Day 2 routing (9.6KM) : Ragged L —> Parkside Bay —> Return

Not a soul around

By the time I was aware of Mike’s stirrings around camp it was around 7am. Mike was an early riser. I think he had been up for at least an hour before me. The morning campfire was roaring and the coffee water was boiling by the time I made it to the fire-pit. What an AWESOME BUDDY!

The morning temperature was around 0°C. During the night we had received a light dusting of snow which added some highlight to the drab November colour around us. It was a cool and cloudy November morning and the wind began to pick up again. We were thankful for our campsite and I looked upon our set-up with growing fondness. We had done well and best of all it was so damn quiet!

Mike made breakfast, his spinach and Egg patty sandwiches went over very well. Along with a second coffee and a nice warming campfire, the morning was perfect.

After breakfast and morning chores were complete we geared up for a day-trip and just before 9:30am we were on the water paddling southwest. The plan was to head to Parkside Bay and explore the area there. I had been there once before on a solo weekend spring trip in April a few years earlier, so I had some prior knowledge of where we were going, though not of what to expect! What occurred there was quite different from my April trip years earlier.

Every paddle is an adventure…

By 9:45am we arrived at a site known as “Birch Point”. We stopped by for a quick look amid beautiful flurries. The temperature had been dropping since breakfast. The campsite didn’t appeal to us too much and we moved on.

As we skirted Crown Bay, the flurries intensified then the sun broke thru the cloud cover. This was a nice surprise as blue sky took over the bay. It had been overcast and gloomy looking during breakfast and I had wondered if we’d see the sun at all that day.

We saw two loons paralleling our course as we turned northwest, heading away from Crown Bay. There the lake narrows again and looking ahead the sky caught our attention for it was not the friendly blue sky we had just witnessed but the steely-grey blue sky of stormy weather.
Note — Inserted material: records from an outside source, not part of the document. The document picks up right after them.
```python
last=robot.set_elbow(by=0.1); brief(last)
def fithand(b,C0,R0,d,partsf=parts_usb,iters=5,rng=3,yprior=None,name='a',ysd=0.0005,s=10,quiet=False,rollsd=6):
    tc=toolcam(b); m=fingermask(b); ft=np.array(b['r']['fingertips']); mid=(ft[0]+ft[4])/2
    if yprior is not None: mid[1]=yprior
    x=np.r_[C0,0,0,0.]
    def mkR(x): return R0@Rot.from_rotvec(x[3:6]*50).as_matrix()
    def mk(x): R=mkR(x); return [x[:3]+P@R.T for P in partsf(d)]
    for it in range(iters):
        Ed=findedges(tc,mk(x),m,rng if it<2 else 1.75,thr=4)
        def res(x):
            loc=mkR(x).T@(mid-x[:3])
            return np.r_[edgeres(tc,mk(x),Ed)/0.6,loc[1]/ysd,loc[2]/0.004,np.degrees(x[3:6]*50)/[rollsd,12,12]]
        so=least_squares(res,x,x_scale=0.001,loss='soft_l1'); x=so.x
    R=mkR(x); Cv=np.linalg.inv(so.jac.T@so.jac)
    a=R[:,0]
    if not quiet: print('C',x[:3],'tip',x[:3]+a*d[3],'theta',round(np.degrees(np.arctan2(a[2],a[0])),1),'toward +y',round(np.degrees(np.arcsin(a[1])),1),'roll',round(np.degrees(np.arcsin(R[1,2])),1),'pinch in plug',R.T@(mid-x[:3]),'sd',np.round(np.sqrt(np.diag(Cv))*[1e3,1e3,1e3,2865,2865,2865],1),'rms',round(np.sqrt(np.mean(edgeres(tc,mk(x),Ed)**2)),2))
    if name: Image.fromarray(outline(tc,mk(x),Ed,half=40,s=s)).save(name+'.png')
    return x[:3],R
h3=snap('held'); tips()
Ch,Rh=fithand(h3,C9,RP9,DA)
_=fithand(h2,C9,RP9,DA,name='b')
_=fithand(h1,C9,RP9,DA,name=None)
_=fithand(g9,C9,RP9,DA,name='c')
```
We paddled onwards, passing four more campsites and turning left and heading down yet another narrows.

As we paddled, the snow flurries returned and quickly grew into a blinding snow squall. I’ve paddled in weather similar to this before, but not of this severity. It was cold, very windy and I’ll admit, it was fun too! We were dressed for the weather. Still, we had to get off the water, we couldn’t see out there!

As we neared a campsite I had camped on before the winds lessened and the snow slowed. This made locating and landing at the site manageable. We surveyed the site as the snow squall regained strength and so we waited it out for about fifteen minutes. Little had changed since I had visited the campsite, except I noted that the water level appeared to be much lower. I took a short video of the campsite and then we headed back out.

As we paddled the south side of the large island leading us into Parkside Bay proper, the snow squall intensified again. Sites along the points on the northeast shore (The nicest on the bay), were out of the question, they were completely exposed to the elements. It was beginning to get stupid out there. I was beginning to freeze up in the heavy blinding snow and wind. I suggested paddling to the opposite side of the bay passing the small island campsite, we could see that the fire pit area was open and exposed so we kept going. It took us a good twenty minutes to cross the bay and as we made landfall the snow squall passed. It was now 11:30am.

We picked a site that had a long walk from the marshy shoreline to the campsite fire-pit. About three inches of fresh snow had fallen and the marshy shoreline looked fantastic - It had the appearance of being coated in sugar. The site wasn’t very good though it had open hardwood forest beyond. For the moment though the winds had died down and so we gathered as much firewood as we could and began to build a fire for lunch.

As we cooked sausages over the fire, we watched as another snow squall appeared, blowing by us as it crossed the east side of the bay. Where we were on the west side we only experienced flurries. Luckily, we were out of the wind for it looked cold over there on the other side of the bay.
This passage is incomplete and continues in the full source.